Clear communication of statistical approaches can ensure healthcare research is well understood, reduce major errors and promote the advancement of science. Yet in contrast to the increasing complexity of data and analyses, published methods sections are at times insufficient for describing necessary details. Therefore, ensuring the quality, transparency and reproducibility of statistical approaches in healthcare research is essential.1 2

Such concerns are not just theoretical and have direct implications for research in the quality and safety field. For example, the Hospital Readmissions Reduction Program was instituted in 2012 by the US Centers for Medicare & Medicaid Services (CMS) and imposed financial penalties on hospitals with high readmission rates. Subsequent studies sought to determine the extent to which this programme was successful in reducing readmissions without promoting unintended consequences, such as increased mortality. Clearly defining the success or failure of this programme is essential, but in 2018 two prominent articles using the same CMS data set presented opposing results.3 4 These conflicts are undoubtedly due to differences in analytical choices, but specific differences are challenging to reconcile given statistical code was unavailable to readers. In another recent example, a major article was retracted due to the discovery of a statistical coding error that reversed the categorisation of treatment and control groups.5 This clinical trial examined a support programme for hospitalised patients with chronic obstructive pulmonary disease, originally reporting a lower risk of hospitalisation and emergency department visits, but in actuality demonstrating the support programme was associated with harm. Both cases demonstrate how better practices with statistical coding sharing at the time of publication may improve the quality of research.
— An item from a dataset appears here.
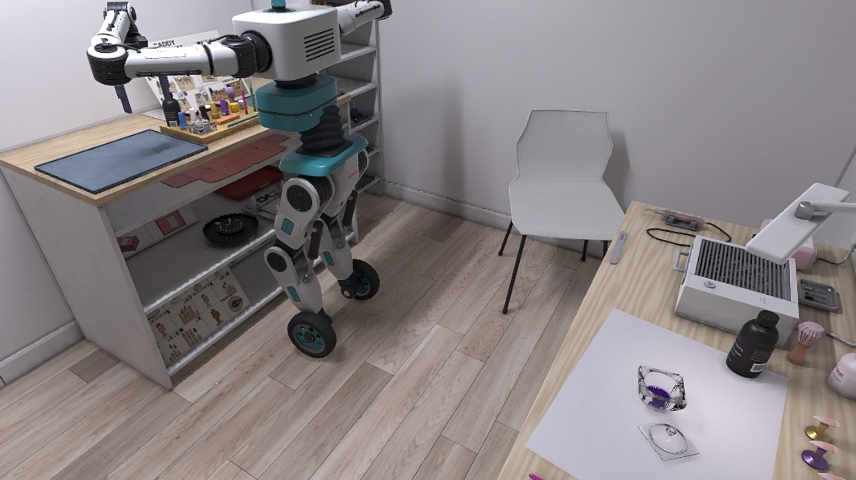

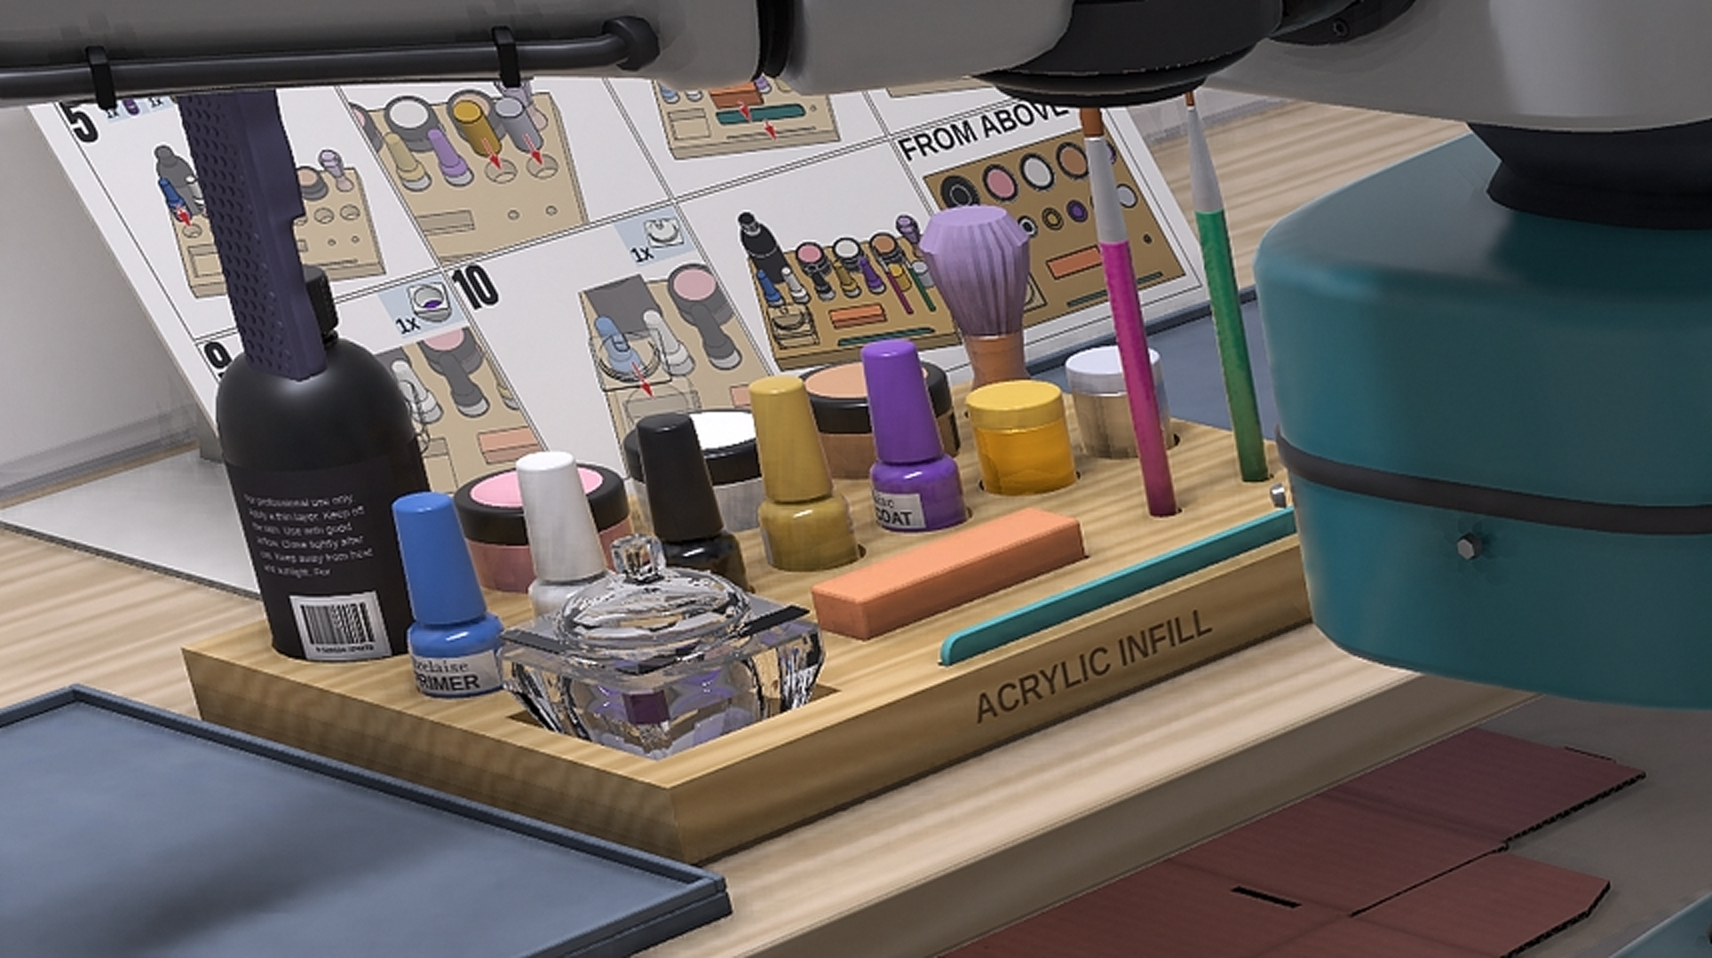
While the utility of statistical code sharing may seem self-evident, it occurs more infrequently than one would expect.2 We believe a principal barrier to statistical code sharing is likely an unfamiliarity with the systematic approach necessary for its success. Using a strategy similar to the Plan-Do-Study-Act (PDSA) cycle commonly used in healthcare for continuous quality improvement,6 7 we describe our recent efforts to establish routine statistical code sharing practices within our research teams as well as key lessons that we have learnt.

We focus on three integrated cycles of code sharing: (1) Code development, (2) Code review, and (3) Code release (figure 1). Code development refers to the iterative process of data preparation, code refinement and data analysis critical to any research process. Code review refers to a systematic approach to ensure that statistical code and its generated outputs are clear, valid and align with the study design. Code release refers to the practical tools we and others have used for publicly distributing statistical code. We believe that integration of these three steps within the analytical process is most likely to promote effective statistical code sharing and increase the rigour and quality of statistical code.

Code development

Code development consists of three key phases: data preparation, code refinement and data analysis (figure 1A). While managing data, the analyst must make important decisions regarding cohort selection, linkage to other data sets, aggregation of data and the creation of variables. Throughout this process, the analyst iteratively conducts their own PDSA cycles, at times independently and with guidance from others on the research team. Similarly, the process of analysing data typically requires refinements to ensure data are appropriately structured and analyses are accurately specified. Important decisions regarding both data preparation and analysis must be made throughout code development. Through the process of systematic code sharing, we learnt that simply knowing that code review would occur developed an environment in which the analyst recognised the need to clearly annotate these decisions in the statistical code to ensure understanding for others who may access the statistical code.

Figure 1

An overview of statistical code sharing.

Code review

Code review is a strategy that we have used to ensure developed statistical code is readily shareable. Code review has three core goals. First, it ensures statistical code can be easily followed by others. Second, it assesses for coding errors at a high level. Third, it assures that the code clearly articulates the study design to enhance reproducibility by others.

In our group, an independent analyst formally reviews the statistical code to examine and describe what the code is doing after the primary analyst has concluded the analysis (figure 1B). We performed code review only with what was annotated within the code, blinded from the study design or additional information about the study itself (eg, in the form of a manuscript).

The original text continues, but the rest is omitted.